Our friends on the North to me was Basically- Eton tories take back handers and think they're morally allowed too, Labour thnk the tores don't care about social housing buildloads on the cheap, as such socialism doesn't work, Capitalism is tehn allwed a chance and the police once they admit their own short comigns ragarding soho porn barons are allowed by the Governemnet to stop left wing adjutators to stop them, then It's realied that by selling coincil home sdirt cheap without replacing them and people who without will suffer even more, are even worse than what Loaubr did in the 60's ,as such Labour should be given another chance and it was morally alright for left wing adjutators to result to anarch after all. As the elfties from the 60's are now more thatcherite than what they were once agaisnt.

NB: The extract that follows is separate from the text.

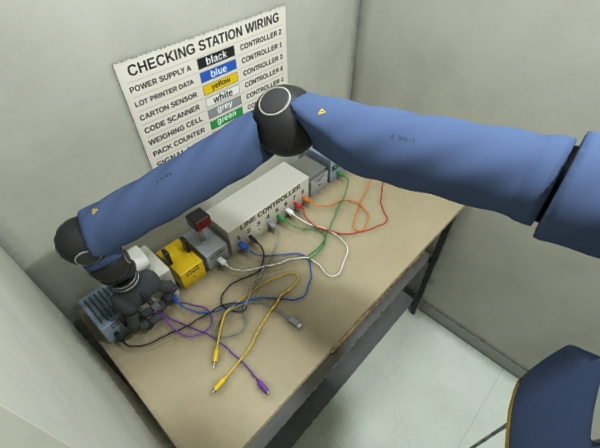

this drama May well be some sort of symbolsim for where the 60's geenration criticised their parent's yet in the end we mor arrogant and selfish thatn what they were agaisnt, and onyl 2 episodes in but this drama may miss the point if it doens't identify the reall social backgrounds of why the 60's happened.

Attrition47's picture

White Heat is about as good as it gets on COMbbc - a melodrama suitable for ITV circa 1986. You can't trust those philistines with quality material and now you can't trust them with the mediocre sort either.